今年のアカデミー賞授賞式では、最新のジバンシィのドレス姿が話題を呼んだエル・ファニング。同作品賞ノミネート『名もなき者/A COMPLETE UNKNOWN』での好演も記憶に新しいところだ。
映画やTVシリーズ「THE GREAT ~エカチェリーナの時々真実の物語~」など、近年出演作が続くエルだが、意外にもティーンエイジャーの頃に目指していた職業は女優ではなかったという、バレリーナだ。
「少しの間、そう思っていました。毎日2時間レッスンを受けていましたから。本当にプリマ・バレリーナになりたかったら、それだけじゃ足りませんけどね。だけど今でもバレリーナへの憧れはあるんです」
女優エル・ファニングに憧れる若い女性はたくさんいることだろう。手が届かないから、憧れなのかもしれない。
「バレエのレッスンは本当に大変でした。だからこそ、規律みたいなものはまだ体が覚えています。今もバレエの動きを意識することがありますね。演技に生きていると思うのです」
役のため、エルはフィギュアスケートや歌のレッスンを受けたことがあった。スクリーンで魅せるために、ある程度のレベルを要求されたのだ。その際、体の動かし方、またレッスンへの取り組み方など、バレエで培ったものを生かせたのだろう。
しかし、素人レベルがプロになりきるためにはレッスンだけでは時間が足りない。そこに演技力が試される。
「(女優という仕事は)ある意味、いろいろな職業を体験するようなものです。だから、あたかもプロフェッショナルに見えるように短期間で習得しなければなりません。それが演技なんです」
いろいろな職業や地位の人物になりきる演技力、それが最大限に生かされたのが、女帝エカチェリーナを演じた「THE GREAT ~エカチェリーナの時々真実の物語~」なのかもしれない。
「初めて自分自身を信じることができたのは、『THE GREAT ~エカチェリーナの時々真実の物語~』の時だったと思います。

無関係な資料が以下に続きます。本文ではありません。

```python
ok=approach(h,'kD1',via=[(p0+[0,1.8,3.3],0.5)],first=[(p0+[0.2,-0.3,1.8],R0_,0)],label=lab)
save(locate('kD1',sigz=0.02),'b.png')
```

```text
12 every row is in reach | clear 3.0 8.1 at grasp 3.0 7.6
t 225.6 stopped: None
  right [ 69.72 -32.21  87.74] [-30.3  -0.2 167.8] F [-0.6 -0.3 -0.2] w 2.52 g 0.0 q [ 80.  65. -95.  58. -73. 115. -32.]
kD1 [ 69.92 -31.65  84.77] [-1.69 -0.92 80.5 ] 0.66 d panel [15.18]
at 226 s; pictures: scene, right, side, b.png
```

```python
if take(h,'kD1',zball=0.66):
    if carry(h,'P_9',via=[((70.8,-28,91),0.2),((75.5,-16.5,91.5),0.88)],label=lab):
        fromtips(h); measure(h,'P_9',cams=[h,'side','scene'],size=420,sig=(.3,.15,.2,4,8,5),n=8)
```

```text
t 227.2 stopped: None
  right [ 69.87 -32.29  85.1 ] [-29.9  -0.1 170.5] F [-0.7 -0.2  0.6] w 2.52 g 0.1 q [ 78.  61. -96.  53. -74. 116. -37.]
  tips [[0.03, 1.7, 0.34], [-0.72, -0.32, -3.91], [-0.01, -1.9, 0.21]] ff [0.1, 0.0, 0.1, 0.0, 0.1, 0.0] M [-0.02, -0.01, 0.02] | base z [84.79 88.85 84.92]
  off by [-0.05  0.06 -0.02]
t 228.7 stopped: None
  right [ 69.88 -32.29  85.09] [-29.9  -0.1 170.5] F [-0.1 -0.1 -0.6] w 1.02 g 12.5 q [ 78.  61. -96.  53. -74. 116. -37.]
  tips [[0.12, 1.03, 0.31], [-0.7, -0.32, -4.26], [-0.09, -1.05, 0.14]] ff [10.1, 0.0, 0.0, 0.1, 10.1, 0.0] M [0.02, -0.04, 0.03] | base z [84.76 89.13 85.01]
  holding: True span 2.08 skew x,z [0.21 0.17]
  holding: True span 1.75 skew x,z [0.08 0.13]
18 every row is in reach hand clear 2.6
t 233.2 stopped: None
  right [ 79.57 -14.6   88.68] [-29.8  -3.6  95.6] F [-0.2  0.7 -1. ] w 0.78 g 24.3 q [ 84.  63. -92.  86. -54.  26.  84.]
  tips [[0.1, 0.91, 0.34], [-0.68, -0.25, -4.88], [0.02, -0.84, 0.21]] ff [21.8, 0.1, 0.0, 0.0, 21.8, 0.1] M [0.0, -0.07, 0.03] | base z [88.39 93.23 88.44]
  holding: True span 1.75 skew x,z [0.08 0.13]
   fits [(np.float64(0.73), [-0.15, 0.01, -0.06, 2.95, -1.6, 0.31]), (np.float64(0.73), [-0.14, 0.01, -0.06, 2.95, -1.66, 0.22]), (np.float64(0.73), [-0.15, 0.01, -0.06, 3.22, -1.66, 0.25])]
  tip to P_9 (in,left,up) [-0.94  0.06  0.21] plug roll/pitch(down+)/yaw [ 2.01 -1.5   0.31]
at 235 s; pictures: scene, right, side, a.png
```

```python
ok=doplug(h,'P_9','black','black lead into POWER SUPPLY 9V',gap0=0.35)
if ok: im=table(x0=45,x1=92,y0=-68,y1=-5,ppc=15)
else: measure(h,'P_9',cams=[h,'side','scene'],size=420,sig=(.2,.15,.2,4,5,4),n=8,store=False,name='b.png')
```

私にとっては最もかけがえのない経験となったし、一番好きな作品でもあります。確かパイロット版を撮影したのは、まだ20歳の時でした。24歳までシリーズは続いたのですが、私の人生でとても大切な時間になりました。20代前半の年頃は、誰にとっても重要だと思うのです、人生の転換期ですから。私はキャラクター(女帝エカチェリーナ)と共に変化し、成長しました。そこから自信が生まれたのです」
バレエ仕込みの立ち姿の美しさはまるでトップモデルのよう。堂々たる姿勢は女帝役に生かされた。これからもハリウッドの王道を、凛として、エルはゆく。